The core currency logic lives in the money system (see money section of the main settings docs).
At a high level:

  • Player money is stored in the character/player-related systems.
  • Trading operations:
    • Decrease player money on purchase.
    • Increase player money on sale.
  • Money amount is shown in the vendor UI and other UI panels.

If needed, the system can be extended to support multiple currencies by:

  • Adding separate money fields for each currency.
  • Extending item data to specify which currency it uses.
  • Extending vendor logic to support only certain currencies.

Inventory and Items Integration

Trading is tightly integrated with BP_EquipmentComponent and DTItemData.

Buying items

When the player buys an item from BP_RPG_AI_NPC_Shop:

  1. Vendor UI checks:
    • Player has enough money.
    • Vendor has enough Quantity for the requested item.
  2. If both conditions are met:
    • Money is reduced by the purchase price.
    • The vendor’s ItemsForSale[].Quantity is reduced accordingly.
    • A pickup operation is simulated:
      • BP_EquipmentComponent tries to add the bought items into the inventory grid.
  3. If inventory space is limited:
    • BP_EquipmentComponent can apply the same full/partial logic as world pickups:
      • If only part of the requested amount fits, add what fits.
      • Inform the player if some items could not be added (depending on widget implementation).

The shop can either:

  • Strictly block purchases if all items cannot fit, or
  • Allow partial purchases, depending on the designer’s goals.

Selling items

When the player sells items to a vendor:

  1. Player selects item(s) in their inventory.
  2. Vendor UI sends a sell request:
    • Determines base price and applicable Sell Coefficients.
    • Computes total payout for the selected quantity.
  3. If the sale is allowed:
    • Items are removed from player inventory via BP_EquipmentComponent.
    • Player money is increased by the computed amount.
    • Vendor may:
      • Increase its ItemsForSale stock, or
      • Not track stock for bought items (implementation choice).

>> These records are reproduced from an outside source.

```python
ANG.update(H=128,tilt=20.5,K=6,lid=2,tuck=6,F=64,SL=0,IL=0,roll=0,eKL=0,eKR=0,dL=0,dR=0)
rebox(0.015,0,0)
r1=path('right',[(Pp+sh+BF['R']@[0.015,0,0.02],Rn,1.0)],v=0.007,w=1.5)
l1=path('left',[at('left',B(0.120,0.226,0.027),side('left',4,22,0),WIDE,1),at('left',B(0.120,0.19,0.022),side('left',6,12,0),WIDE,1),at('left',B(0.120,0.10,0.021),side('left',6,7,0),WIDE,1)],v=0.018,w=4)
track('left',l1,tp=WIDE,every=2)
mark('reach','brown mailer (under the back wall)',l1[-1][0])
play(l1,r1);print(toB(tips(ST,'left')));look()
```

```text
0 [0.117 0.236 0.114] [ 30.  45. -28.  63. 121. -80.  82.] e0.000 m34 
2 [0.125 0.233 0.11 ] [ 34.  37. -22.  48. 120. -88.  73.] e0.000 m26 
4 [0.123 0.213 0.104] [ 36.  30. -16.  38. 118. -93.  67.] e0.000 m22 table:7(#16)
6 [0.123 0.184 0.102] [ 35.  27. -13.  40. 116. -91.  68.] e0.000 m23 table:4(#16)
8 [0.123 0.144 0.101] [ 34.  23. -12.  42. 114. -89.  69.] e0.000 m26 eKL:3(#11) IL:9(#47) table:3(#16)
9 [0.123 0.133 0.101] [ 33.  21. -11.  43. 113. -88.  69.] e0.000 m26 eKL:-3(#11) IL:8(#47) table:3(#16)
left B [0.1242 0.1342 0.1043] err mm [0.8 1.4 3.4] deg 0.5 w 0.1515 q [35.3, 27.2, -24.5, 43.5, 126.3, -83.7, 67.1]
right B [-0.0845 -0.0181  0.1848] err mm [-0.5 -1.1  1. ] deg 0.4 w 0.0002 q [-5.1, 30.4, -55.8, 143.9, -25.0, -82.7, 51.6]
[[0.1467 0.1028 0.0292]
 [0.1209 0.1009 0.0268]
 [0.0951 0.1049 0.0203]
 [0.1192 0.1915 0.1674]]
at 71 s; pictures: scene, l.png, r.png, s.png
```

Item identity for trading is always based on BP_ItemData and tags, not on world actors.

Save System for Vendors

Vendor state is persisted via BPI_SaveSystem as part of AI save data:

  • S_AI_SaveData fields include:
    • Pawn — NPC class.
    • Health — current HP.
    • BT — BehaviorTree.
    • NPC ItemsForSale Data — array of S_ItemForSale:
      • ItemBP_ItemData.
      • Quantity — current quantity.

On save:

  • Vendor’s current ItemsForSale array is serialized into NPC ItemsForSale Data.
  • Other AI attributes (health, behaviors) are saved alongside.

On load:

  • The save system spawns the NPC from the saved Pawn class and transform.
  • Restores:
    • Health.
    • BehaviorTree.
    • ItemsForSale quantities from NPC ItemsForSale Data.

This ensures that vendor stock and NPC state remain consistent across sessions.

Interaction and State Integration

The vendor system reuses the same interaction/state architecture as other systems:

  • Interaction:
    • BP_InteractComponent detects NPCs via camera trace + interaction capsule.
    • IA_Interact triggers the dialogue activation (BPI MM QC ActivateDialogueState(Server)).
  • State system:
    • Dialogues run under CharacterStates.UnusualSkills.Dialogue.
    • Shop UI can be considered part of the dialogue flow (opened from dialogue options).
  • Item system:
    • All traded items are defined in DTItemData and described by BP_ItemData.
    • Inventory updates are delegated to BP_EquipmentComponent.

From a project architecture point of view, vendors are just AI actors with extra item arrays and pricing rules plugged into the existing systems.